A few days ago, somebody from Pandan asked me how their group could help propagate Kinaray-a culture. It seemed to be a straightforward question but, after a quick reflection, I realized the question was not as simple as I originally thought it was. In the first place, what is Kinaray-a culture?
When I was manager of ANIAD (Antique Integrated Area Development Project), we initiated and supported Kinaray-a writing contests in songs (both contemporary and the traditional composo), binalaybay or poetry, and nursery rhymes, as well as comedia productions in both the traditional form (as in Igbalangao, Bugasong) and the adapted form incorporating an Integrated Pest Management message (as in Barbaza). I am glad our efforts led to increased awareness and pride in our language and helped give rise to OKM (original Kinaray-a music) and the revival of the comedia.
But if culture was an onion then music, literature, and performance arts form just the outer layer in that they are the more readily sensed or experienced aspects of our culture, like other tangible manifestations such as paintings, sculpture, tools, clothing, handicraft, architecture, food, drinks, manners, rituals, and practices. If we want to look deeper, we need to ask – How do they use or reflect the language, symbols, learned functions, and beliefs of our people? (These four form the inner layer in our onion analogy.)
Let us not mistake culture for the old or traditional.

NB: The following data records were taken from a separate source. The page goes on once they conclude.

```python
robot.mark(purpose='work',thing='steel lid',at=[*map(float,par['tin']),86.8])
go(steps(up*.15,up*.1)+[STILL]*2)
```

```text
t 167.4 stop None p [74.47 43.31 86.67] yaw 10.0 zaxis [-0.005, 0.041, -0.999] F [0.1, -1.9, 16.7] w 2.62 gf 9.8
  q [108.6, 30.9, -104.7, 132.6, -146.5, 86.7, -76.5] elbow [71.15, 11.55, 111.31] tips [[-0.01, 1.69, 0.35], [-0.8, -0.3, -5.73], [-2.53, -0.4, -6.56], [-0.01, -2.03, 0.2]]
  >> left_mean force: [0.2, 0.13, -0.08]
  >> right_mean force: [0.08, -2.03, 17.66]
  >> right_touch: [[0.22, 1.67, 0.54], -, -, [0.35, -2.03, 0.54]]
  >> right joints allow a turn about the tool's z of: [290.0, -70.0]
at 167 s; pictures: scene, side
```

Before OKM, for example, I have already heard Kinaray-a songs in San Francisco Sur in Tibiao, Gella in Patnongon, Igmasandig in Valderrama, and Flores in Culasi. And in the 1975 Binirayan pageant we sang and interpreted songs by a composer from Hamtic. Still, despite their age, it cannot be said right away that these song are more reflective of Kinaray-a culture than the current crop of pop songs. As all the songs, old and current, use Kinaray-a, we have to ask first – How does a particular song use our language? Because many Kinaray-a words are poly-syllabic, our language has a certain rhythm. If the song constrains this rhythm by using an unsuitable meter or genre then that is a minus factor. I recall an attempt to translate “Impossible Dream” into Kinaray-a; believe me, it was disastrous. Look at just the first four lines in the English version – nineteen of the twenty-three words there are mono-syllabic – and you expect to faithfully translate them into Kinaray-a and still fit the melody? Good luck.

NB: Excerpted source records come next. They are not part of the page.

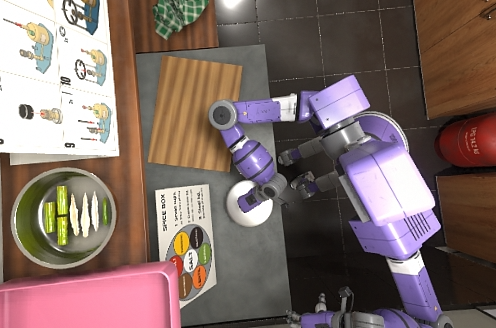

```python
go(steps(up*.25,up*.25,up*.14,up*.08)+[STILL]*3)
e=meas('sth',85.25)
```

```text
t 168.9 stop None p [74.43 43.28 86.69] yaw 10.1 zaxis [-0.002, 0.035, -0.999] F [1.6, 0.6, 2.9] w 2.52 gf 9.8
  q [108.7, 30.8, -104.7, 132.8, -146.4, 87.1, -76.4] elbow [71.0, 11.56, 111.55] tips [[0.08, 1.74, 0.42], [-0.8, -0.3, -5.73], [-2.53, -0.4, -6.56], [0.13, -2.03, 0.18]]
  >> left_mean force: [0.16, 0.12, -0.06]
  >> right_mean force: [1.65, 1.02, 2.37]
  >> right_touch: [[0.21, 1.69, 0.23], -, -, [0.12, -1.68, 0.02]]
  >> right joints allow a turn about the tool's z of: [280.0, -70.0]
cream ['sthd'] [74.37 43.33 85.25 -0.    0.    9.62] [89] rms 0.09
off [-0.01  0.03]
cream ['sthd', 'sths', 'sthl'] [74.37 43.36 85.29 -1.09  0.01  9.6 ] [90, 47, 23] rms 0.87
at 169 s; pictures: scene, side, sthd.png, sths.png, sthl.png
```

It is far more difficult to ascertain if a song employs recognizable symbols, portrays learned functions, or expresses our beliefs. I doubt if many of us have the resolve and temperament to analyze each of our Kinaray-a songs this way. That is why I hesitate to introduce the even more indistinguishable concept of shared values as the determinant of culture. Some practices and artifacts, for example, are so utilitarian in themselves that it seems pointless to ask what are behind them. What values do patadyong-weaving and the patadyong (wrap) itself express? What values are behind mamâ (chewing bettlenut, lime, and leaves)? Or even when the values are clear, as in the case of dagyaw (communal action) and hil-o (exchange labor), we may find that they are really not unique to our culture.
Which brings me to the question – Is culture particular to a people and therefore unique? I do not think so. I consider Kinaray-a culture as a subset in a set of cultures, intersecting with many other subsets.
I am afraid I have written more questions than answers. But the search for what is truly our culture is not mine alone to make. I hope you will consider this just as a take-off point for your own inquiry.